Research Highlight

Exploiting the Parabolic Loss Landscape to Accelerate Black-Box Adversarial Attack

Achievement


Black-box methods require a massive amount of queries to find a successful adversarial perturbation. Since each query to the target model costs time and money, query efficiency is a requisite for any practical black-box attack method. Recent years have seen the development of several black-box approaches with significant improved query efficiency. However, current black-box attacks access the target models only at perturbed samples and completely rely on the queries there to update the perturbation at each iteration. To reduce the number of queries, it would be beneficial to be able to make use of these queries to extract more from the models, inferring the loss values and identifying candidate perturbations, where no model query was made. This is a challenging goal: since the landscapes of adversarial losses are often complicated and not well-understood, the accuracy of approximations of the loss values from available model queries is not guaranteed.

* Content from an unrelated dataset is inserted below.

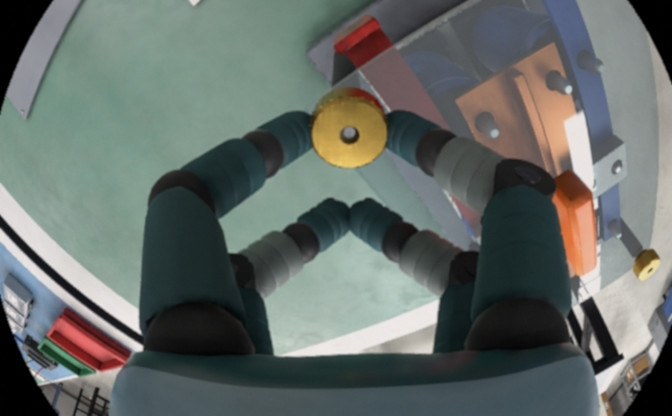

In this paper, we develop a new l2 black-box adversarial attack on frequency domain, which uses an interpolation scheme to approximate the loss value around the current state and guide the perturbation updates. We refer to our method as Black-box Attack Based on IntErpolation Scheme (BABIES). This algorithm is inspired by our observation that for many standard and robust image classifiers, the adversarial losses behave like parabolas with respect to perturbations of an image in the Fourier domain, thus can be captured with quadratic interpolation. We treat the adversarial attack problem as a constraint optimization on an l2 sphere, and sample along geodesic curves on the sphere. If the queries show improvements, we accept the perturbation. If the queries do not show improvement, we will infer a small perturbation from those samples without additional queries. Our method achieves significantly improved query efficiency because the perturbation updates are now informed not only directly from model queries (as in existing approaches), but also from an accurate quadratic approximation of the adversarial loss around the current state. The main contributions of this work can be summarized as follows:

  • Theoretical and empirical justifications on the fact that the adversarial loss behaves like a parabola in the Fourier domain, but not like a parabola in the pixel domain.

  • Development of BABIES, a random-search-based black-box adversarial attack method that exploits the parabolic loss landscape to improve the query efficiency.

  • Extensive evaluations of BABIES with targeted and untargeted attacks on MNIST, CIFAR-10 and ImageNet datasets with both standard and defended models.

Figure 1: Examples of attacking the Google Cloud Vision API to remove top-3 labels . The original images and the perturbed images by our methods are shown with their top labels and probabilities.

Publication

H. Tran, D. Lu, and G. Zhang, Exploiting the local parabolic landscapes of adversarial losses to accelerate black-box adversarial attack, Proceedings of 17th European Conference on Computer Vision (ECCV 2022), 2022.